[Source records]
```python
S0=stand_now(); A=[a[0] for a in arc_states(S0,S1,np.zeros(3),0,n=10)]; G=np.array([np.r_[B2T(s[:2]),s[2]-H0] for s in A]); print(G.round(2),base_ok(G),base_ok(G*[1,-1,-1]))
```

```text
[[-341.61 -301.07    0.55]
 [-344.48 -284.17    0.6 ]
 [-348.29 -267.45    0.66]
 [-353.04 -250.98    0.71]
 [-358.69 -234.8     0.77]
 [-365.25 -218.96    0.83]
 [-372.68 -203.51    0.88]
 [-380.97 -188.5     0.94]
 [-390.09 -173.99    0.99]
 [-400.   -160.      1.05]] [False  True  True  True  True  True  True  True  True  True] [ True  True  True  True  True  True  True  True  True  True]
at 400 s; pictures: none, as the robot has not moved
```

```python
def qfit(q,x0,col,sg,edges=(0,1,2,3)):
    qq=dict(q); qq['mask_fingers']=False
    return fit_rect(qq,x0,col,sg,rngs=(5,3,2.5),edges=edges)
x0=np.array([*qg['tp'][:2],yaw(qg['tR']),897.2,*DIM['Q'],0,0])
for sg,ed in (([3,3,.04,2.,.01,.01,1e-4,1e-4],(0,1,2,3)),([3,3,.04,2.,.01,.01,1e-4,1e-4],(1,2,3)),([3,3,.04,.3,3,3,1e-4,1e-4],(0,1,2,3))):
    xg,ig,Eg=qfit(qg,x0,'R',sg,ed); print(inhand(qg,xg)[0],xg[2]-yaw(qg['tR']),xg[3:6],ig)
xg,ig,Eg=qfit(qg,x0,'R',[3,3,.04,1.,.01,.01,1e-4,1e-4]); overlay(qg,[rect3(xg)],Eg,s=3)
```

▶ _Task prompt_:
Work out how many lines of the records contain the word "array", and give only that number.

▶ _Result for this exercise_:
2